With an insane sense of speed and spot on head-tracking enemy targeting, it’s easy to completely lose track of reality whilst playing Rez Infinite, and it’ll be hard to stop yourself dancing along to the grooves your shots produce. Packing in all the additional content of the earlier HD re-release of Rez, it’s still a relatively short VR experience at just around an hour long.
But, like a good album, it’s something you’ll want to dive into again and again. Just be careful that you don’t do a “Jeff Bridges in Tron” and find yourself so hooked that you’ll never want to leave.
PlayStation VR Worlds
There’s a vast majority of gamers out there who are going to get PlayStation VR Worlds without ever heading to the store to pick it up. Sony’s decision to include it in the PlayStation VR Launch Day Bundle was, in many ways, one of the most brilliant decisions the company made with its VR headset. On the disc you’ll find a number of short, self-contained experiences that demo polished game ideas that could one day be expanded into full titles. The standout titles include Danger Ball, The London Heist and Scavengers Odyssey, but the remaining games – Ocean Descent and VR Luge – aren’t all that bad, either.
There’s a reason Sony picked PlayStation VR Worlds to be packaged with every Launch Day bundle – it’s probably the best title to use to ease friends and family into virtual reality rather than tossing them into the deep-end with a game like Thumper. The demos here can be a bit overwhelming at times – I’m looking in your direction, VR Luge – but if they’re feeling the motion sickness you can always bring them back to something like Danger Ball or Ocean Descent to get them back on their feet.
The Playroom VR
Even the coldest of hearts will be melted by The Playroom. The game’s cast is comprised of little robots who are tossed into peculiar, fun and even Mario-esque situations for your amusement. If I’m being totally honest, the whole game looks and plays like a Mario Party game and is perfect for larger crowds.

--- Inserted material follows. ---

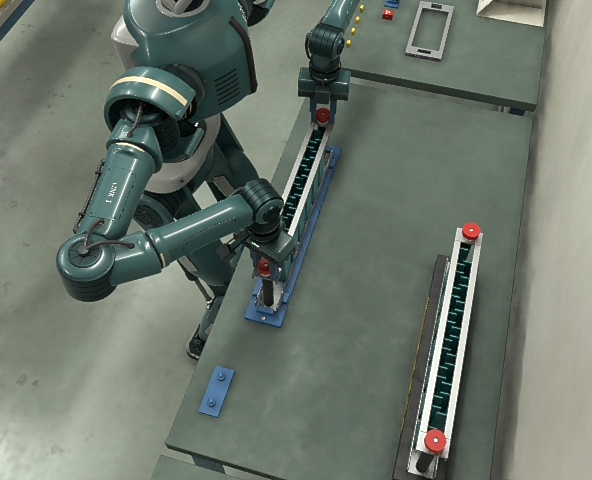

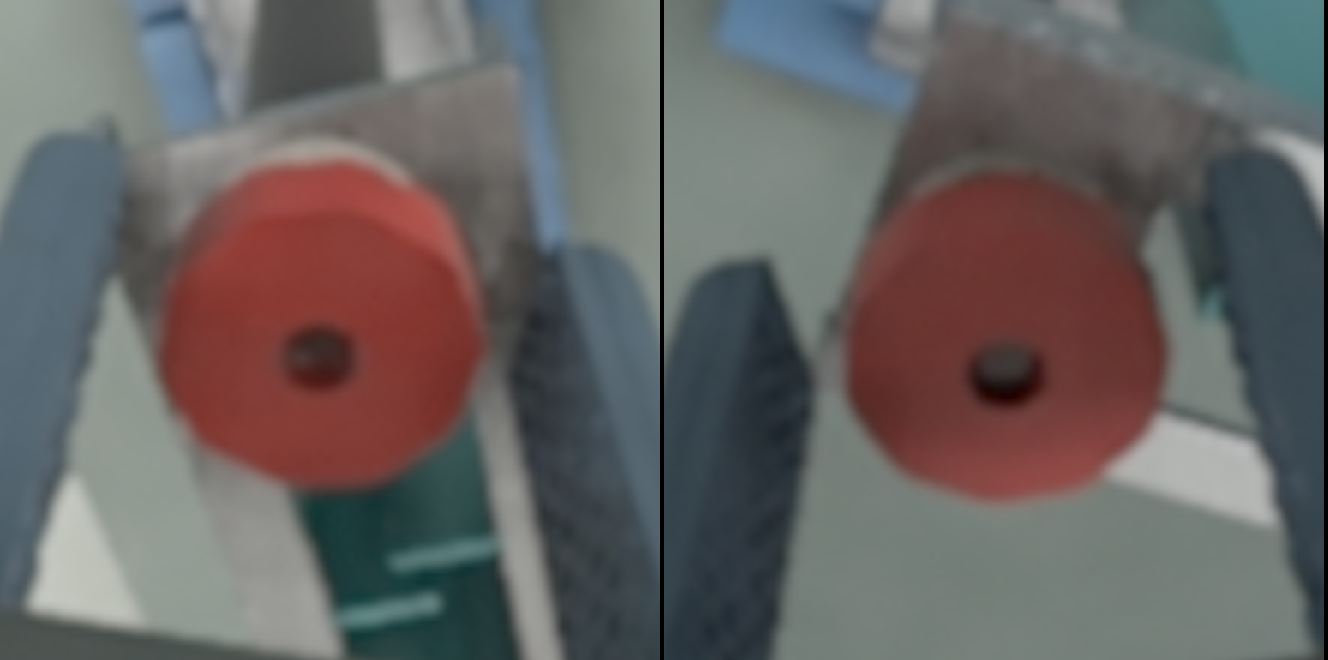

In one mini-game, the player with the VR headset is a monster, while four players using a TV and DualShock 4 controllers try to avoid the debris he throws at them. In another, one player wearing the headset is tasked with sucking up ghosts from a haunted house while players outside of virtual reality locate the spectres and shout directions on where to shoot. There are also toybox demos where you just look into a miniature house and observe the droids as they go to the gym, go swimming, watch TV and so forth.
But honestly the best part of Sony’s The Playroom VR is its price – it’s free to download, which makes it one of the best bargains anywhere on the PlayStation Store.

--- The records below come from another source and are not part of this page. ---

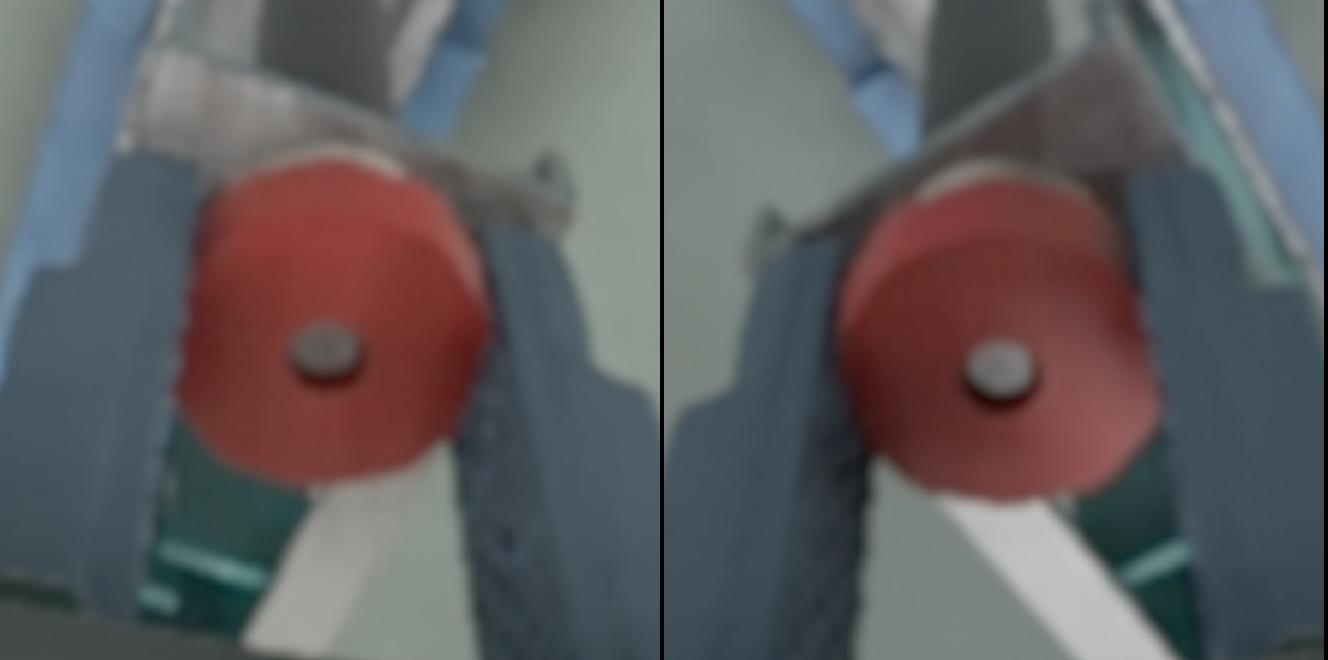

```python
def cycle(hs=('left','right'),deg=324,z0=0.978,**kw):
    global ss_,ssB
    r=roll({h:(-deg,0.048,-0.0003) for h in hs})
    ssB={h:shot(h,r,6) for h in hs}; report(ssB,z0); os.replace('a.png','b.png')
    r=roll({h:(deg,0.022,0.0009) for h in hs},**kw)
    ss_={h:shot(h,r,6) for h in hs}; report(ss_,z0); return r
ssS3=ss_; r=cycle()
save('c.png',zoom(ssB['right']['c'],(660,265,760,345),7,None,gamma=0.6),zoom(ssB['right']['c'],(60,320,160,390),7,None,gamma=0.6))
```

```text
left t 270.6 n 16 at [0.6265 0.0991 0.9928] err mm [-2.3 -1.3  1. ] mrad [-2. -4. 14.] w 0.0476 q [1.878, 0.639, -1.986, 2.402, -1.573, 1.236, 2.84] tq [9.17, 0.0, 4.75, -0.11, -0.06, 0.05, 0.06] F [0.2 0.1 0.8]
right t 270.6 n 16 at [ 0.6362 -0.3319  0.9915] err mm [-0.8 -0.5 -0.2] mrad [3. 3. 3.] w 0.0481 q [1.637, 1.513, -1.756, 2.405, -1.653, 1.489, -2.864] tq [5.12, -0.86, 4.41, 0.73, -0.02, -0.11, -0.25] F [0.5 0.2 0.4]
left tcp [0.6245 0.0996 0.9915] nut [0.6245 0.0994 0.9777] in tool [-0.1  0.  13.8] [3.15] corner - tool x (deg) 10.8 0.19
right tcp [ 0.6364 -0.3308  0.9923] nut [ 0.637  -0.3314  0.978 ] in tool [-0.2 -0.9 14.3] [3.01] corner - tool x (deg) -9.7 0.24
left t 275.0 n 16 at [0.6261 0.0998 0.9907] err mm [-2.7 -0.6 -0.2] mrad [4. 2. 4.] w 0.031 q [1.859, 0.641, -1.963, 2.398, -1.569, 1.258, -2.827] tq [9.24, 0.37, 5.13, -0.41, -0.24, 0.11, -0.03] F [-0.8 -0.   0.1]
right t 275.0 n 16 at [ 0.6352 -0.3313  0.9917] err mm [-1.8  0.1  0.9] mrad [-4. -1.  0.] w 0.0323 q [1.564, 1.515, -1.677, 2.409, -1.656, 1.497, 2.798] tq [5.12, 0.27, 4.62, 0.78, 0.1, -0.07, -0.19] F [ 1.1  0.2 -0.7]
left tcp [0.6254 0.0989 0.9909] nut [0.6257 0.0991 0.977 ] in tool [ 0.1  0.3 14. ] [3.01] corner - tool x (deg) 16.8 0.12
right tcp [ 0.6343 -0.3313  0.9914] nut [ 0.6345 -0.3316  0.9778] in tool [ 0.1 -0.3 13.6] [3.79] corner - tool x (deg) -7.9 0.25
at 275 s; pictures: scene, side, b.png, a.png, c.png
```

SUPERHYPERCUBE is a legitimately fun game, like not “by VR’s standard’s” fun, but real honest fun. The goal here is to rotate blocks to get them to fit through an opening of a certain size and shape. Sneak the piece through and you’re rewarded with another block that will then create the next puzzle a bit harder. If you can’t, the blocks that can’t fit through the opening jettison off your cube and you start from square one.

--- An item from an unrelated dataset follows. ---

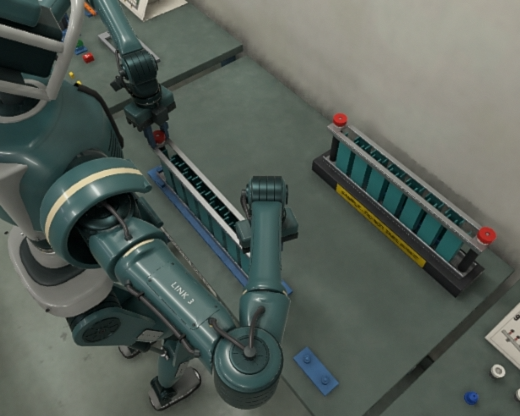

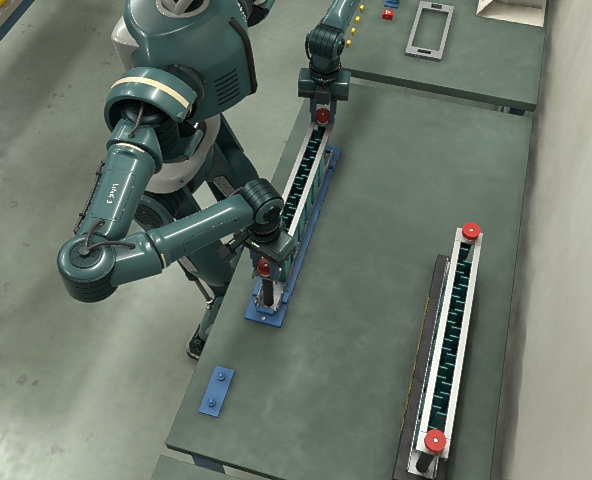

Where SUPERHYPERCUBE went right is that it didn’t try to do anything complex – like Tetris, Candy Crush and Breakout! the idea here is simple: don’t mess up. But the simple idea is enhanced by the perspective provided by VR – by allowing you to look at your floating cube from every angle you appreciate the times you solve the puzzle and simply laugh when it doesn’t work out.
The only things SUPERHYPERCUBE is missing are a killer soundtrack and a few more modes to pad out the solve-it-or-start-over gameplay. A mode where you start with a cube comprised of 40 blocks or shaped like various mundane objects would’ve gone a long way to making it feel like a more complete, robust experience. Still, all that aside, it’s worth picking up.